Le emissioni di anidride carbonica di un volo spaziale, con a bordo 4 passeggeri, sono tra le 50 e le 100 volte maggiori rispetto alle circa 2 tonnellate stimate per ogni passeggero di un volo aereo convenzionale a lungo raggio. Ad oggi, alla luce del relativamente basso numero di lanci nello spazio, questa quota di carbonio potrebbe considerarsi trascurabile, ma se i viaggi orbitali diventassero ‘il futuro’ – come spera l’uno o l’altro magnate – le cose cambierebbero e nemmeno di poco.
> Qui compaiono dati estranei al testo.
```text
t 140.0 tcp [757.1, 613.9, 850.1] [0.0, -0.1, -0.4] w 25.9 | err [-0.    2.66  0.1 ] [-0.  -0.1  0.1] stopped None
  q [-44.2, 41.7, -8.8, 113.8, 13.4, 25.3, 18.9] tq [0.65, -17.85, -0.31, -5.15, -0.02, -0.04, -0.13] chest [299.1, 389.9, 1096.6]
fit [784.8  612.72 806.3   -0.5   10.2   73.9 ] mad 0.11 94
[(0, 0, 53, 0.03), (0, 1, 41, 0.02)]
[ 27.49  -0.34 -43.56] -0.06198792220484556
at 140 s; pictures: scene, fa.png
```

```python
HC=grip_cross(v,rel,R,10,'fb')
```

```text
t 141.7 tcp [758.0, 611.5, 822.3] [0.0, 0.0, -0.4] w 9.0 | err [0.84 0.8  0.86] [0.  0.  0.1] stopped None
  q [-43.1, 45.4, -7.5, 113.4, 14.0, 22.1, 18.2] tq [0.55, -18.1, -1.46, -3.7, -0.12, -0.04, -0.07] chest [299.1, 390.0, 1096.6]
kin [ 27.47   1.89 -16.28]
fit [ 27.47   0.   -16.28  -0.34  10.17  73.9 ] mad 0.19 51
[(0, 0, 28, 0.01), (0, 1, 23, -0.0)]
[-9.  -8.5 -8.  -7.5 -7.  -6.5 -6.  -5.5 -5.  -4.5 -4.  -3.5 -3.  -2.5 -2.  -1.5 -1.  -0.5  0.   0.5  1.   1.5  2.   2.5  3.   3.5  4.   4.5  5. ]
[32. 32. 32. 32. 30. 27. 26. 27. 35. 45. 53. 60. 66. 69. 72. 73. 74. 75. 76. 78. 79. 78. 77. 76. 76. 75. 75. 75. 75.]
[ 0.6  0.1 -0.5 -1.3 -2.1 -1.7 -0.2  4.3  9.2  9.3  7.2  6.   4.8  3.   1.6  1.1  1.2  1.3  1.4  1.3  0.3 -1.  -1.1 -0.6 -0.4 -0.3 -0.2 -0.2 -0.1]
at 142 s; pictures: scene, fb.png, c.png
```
Secondo le stime dell’astrofisico francese Roland Lehoucq, le emissioni della navicella Virgin Galactic – di proprietà dell’imprenditore britannico Richard Branson – si aggirano intorno alle 4-5 tonnellate per passeggero: oltre il doppio del budget annuale individuale di anidride carbonica raccomandato dall’Accordo di Parigi. Gli obiettivi di quest’ultimo potrebbero essere così messi a repentaglio da un settore emergente che ha tutte le carte in regola per imporsi sul mercato. Basti pensare che la Virgin Galactic, da sola, punta ad almeno 400 voli l’anno.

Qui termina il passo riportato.